One process I find inspiring and useful
is that of "positive deviance." It
connects how an individual's Great Work
can influence a system that they're in
(whether that system is a team, an organization
or a community).
In this month's main article, Undercover
Change, I'm looking at how people who are
doing something a little odd, a little
weird, a little untested – but something
that works - become the seeds of change.
Know anyone who's a little different?
Please forward Outside
the Lines (in its
entirety please) to anyone you think might
be interested. This community grows with
your help.
I'd be delighted if you should wish to
reprint (for free) any part of Outside
the Lines in your newsletters, websites,
and message boards.
Contact me at
michael@boxofcrayons.biz for
further details.
Michael
Bungay Stanier
Principal, Box of
Crayons
P.S. For my Ontario readers,
I'm excited to announce
I'll be the guest lunchtime
speaker at an all day
training session on
June 16 with Nicholas
Boothman, author of
How to
Connect in Business in 90 Seconds
or Less.
Nick is fabulous and
his material is excellent.
You can find out more
(including about an
Outside the Lines reader
discount) here.
Don't take my word for it
"It is not the strongest of the species that survive nor the most
intelligent, but the one most responsive to change."
Charles Darwin, scientist
"If you're a truly creative person, you know that feeling insecure
and lonely is par for the course. You can't have it both ways: You can't
be creative, and conform too. You have to recognize that what makes you
different also makes you creative."
Arno Penzias, Noble Prize winner for physics
"Without deviation, progress is not possible."
Frank Zappa, musician
"You have to be deviant if you're going to do anything new."
David Lee, producer of TV show Frasier
"Be daring, be different, be impractical, be anything that will assert
integrity of purpose and imaginative vision against the play-it-safers,
the creatures of the commonplace, the slaves of the ordinary."
Sir Cecil Beaton, portrait photographer
"Here's to the crazy ones. The misfits. The rebels. The troublemakers.
The round pegs in the square holes. The ones who see things differently.
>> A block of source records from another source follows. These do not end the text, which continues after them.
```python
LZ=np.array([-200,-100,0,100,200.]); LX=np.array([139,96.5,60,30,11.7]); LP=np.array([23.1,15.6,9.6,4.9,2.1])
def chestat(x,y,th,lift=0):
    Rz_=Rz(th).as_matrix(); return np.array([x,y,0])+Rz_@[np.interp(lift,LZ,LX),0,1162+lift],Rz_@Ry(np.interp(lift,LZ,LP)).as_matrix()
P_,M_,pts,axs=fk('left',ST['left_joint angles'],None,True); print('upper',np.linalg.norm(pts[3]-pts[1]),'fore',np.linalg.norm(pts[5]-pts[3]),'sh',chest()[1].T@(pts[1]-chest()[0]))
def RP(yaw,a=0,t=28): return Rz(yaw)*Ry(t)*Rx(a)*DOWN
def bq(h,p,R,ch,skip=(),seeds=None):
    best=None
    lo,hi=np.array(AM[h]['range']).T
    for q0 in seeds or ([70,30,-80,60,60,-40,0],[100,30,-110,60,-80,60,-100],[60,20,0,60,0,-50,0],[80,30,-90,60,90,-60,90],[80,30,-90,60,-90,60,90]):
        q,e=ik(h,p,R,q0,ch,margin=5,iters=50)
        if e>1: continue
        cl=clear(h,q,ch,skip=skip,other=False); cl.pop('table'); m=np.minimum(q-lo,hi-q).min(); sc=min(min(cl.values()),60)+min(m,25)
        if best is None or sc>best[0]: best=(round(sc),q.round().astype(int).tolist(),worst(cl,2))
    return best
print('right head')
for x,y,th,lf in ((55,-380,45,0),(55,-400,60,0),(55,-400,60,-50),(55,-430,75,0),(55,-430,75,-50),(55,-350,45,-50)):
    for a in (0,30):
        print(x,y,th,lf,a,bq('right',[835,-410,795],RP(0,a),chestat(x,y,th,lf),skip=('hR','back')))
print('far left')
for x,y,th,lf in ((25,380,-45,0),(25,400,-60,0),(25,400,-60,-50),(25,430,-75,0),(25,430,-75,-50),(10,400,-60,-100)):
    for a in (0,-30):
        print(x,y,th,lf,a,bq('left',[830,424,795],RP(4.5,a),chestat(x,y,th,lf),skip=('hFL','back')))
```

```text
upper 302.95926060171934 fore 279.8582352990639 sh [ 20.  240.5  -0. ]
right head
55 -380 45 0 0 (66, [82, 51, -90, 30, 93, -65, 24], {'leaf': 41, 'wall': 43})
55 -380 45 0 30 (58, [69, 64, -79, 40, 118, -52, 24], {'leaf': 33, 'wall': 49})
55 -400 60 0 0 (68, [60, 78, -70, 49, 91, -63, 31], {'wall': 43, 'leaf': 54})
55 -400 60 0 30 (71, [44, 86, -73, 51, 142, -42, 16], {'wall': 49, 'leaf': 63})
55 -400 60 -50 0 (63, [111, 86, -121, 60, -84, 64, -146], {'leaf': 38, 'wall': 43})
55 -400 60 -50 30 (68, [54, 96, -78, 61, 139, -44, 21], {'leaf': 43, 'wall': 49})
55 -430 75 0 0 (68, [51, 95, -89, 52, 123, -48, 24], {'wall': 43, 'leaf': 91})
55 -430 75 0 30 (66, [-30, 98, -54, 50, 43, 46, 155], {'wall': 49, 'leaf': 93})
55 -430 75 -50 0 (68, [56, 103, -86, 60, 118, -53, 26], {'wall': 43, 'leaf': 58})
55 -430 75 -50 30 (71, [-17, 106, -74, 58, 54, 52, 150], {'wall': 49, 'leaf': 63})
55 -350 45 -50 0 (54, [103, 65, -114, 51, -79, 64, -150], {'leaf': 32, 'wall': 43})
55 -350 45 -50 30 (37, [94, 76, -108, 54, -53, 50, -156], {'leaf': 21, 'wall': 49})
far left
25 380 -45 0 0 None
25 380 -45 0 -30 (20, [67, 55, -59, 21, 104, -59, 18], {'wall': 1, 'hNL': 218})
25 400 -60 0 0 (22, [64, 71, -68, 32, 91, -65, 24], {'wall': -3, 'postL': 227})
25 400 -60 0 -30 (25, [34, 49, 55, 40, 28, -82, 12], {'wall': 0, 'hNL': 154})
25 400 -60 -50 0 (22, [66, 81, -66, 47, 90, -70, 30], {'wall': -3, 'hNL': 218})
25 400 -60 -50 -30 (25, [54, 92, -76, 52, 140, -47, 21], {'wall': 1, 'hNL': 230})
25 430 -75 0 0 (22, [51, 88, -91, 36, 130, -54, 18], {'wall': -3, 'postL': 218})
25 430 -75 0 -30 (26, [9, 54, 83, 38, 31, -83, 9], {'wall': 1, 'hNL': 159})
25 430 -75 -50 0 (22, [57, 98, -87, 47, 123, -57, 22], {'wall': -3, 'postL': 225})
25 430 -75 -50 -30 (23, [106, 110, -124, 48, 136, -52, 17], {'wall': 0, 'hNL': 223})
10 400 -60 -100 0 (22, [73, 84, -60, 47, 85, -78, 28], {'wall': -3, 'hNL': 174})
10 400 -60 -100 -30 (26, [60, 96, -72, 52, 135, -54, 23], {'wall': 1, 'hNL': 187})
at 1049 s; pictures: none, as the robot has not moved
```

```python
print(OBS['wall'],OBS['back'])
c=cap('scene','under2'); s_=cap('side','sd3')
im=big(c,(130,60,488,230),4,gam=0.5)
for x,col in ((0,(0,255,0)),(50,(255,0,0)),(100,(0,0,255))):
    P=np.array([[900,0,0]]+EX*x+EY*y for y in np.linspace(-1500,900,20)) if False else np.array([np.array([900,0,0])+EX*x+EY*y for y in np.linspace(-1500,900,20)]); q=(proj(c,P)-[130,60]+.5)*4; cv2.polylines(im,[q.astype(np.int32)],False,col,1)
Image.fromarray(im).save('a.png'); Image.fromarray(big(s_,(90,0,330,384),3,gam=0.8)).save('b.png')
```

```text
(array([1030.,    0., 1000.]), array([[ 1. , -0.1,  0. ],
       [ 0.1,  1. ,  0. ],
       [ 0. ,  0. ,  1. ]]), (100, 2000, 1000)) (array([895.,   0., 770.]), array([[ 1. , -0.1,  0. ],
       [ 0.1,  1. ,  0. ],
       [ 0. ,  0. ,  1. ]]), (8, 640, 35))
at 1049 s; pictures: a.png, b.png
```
They're not fond of rules. And they have no respect for the status
quo. You can praise them, disagree with them, quote them, disbelieve
them, glorify or vilify them. About the only thing you can't do
is ignore them. Because they change things. They invent. They imagine. They
heal. They explore. They create. They inspire. They push the human race
forward.
Maybe they have to be crazy.
How else can you stare at an empty canvas and see a work of art?
Or sit in silence and hear a song that's never been written?
Or gaze at a red planet and see a laboratory on wheels?
We make tools for these kinds of people. While some see them as the crazy
ones, we see genius. Because the people who are crazy enough
to think they can change the world, are the ones who do."
Apple.com

Undercover Change
(a version of this article was first published as Positive Deviants in April
2005)
In the 1990s, Jerry Sternin was invited by the Vietnamese government
to come and battle infant malnutrition. It was a tough task made
near impossible by the time frame given: six months. That meant
that the traditional systemic approaches to change – fixing water supplies,
sanitation, and food distribution patterns – didn't have a chance.
Sternin's approach was based on the observation that in every group there
are a minority of people who find better and more successful solutions
to the challenges at hand. These are the positive deviants, and even though
they have access to exactly the same resources as the rest of the
group, their uncommon practices or behaviors allow them to flourish.
A metaphor that sums up the insight behind the Positive Deviance approach
is that of the human immune system. Like the immune system, individuals
and institutions reject what is perceived as "foreign matter".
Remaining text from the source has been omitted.